Watched Carrie again last night. Holds up well, especially Piper Laurie as the crazes mother, even an otherwise mundane scene like her chopping vegetables and then continuing to chop the board can be really disturbing. I still feel that the car with the bullies being forced to crash and ignite was done too quickly, still good though. The hand! That arm emerging from the grave! Maybe the hairstlyes were the most terrifying thing in the film!
 
Hearts In Atlantis: One of those whimsical Stephen King stories where a character is starkly reminded of his youth by a death. In this case the youthful experiences are bittersweet: first love, standing up to a bully, losing the first love by having to move. Also a tale of a psychic on the run from shady figures. All happening in late 1960 on the cusp of the Kennedy era. A moving film, fantasy and coming of age rather than horror.
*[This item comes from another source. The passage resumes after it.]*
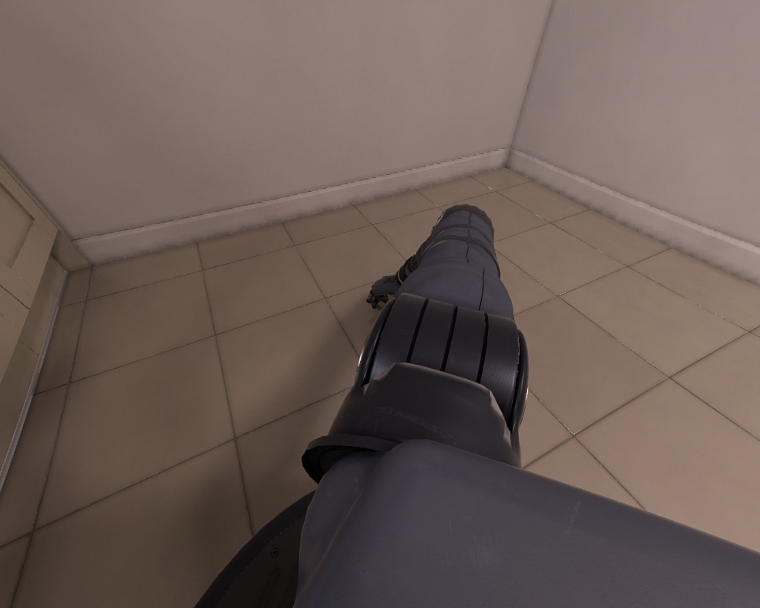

Directed by Scott Hicks from a screenplay by William Goldman. 8/10. On Netflix.

https://www.imdb.com/title/tt0252501/
 
Mr King doesn't do podcasts as a rule, but he's done this one, The Kingcast from Fangoria:
Link

Apparently he had heard a few episodes and liked them, so granted them an interview. They tried to ask him about stuff he doesn't usually get asked about, and do pretty well. It's worth it for the discussion of Revival, one of his best latter day books. There's also stuff about The Dark Tower's ending, so there are a couple of major spoilers. And he reveals what the book he's just finished writing is!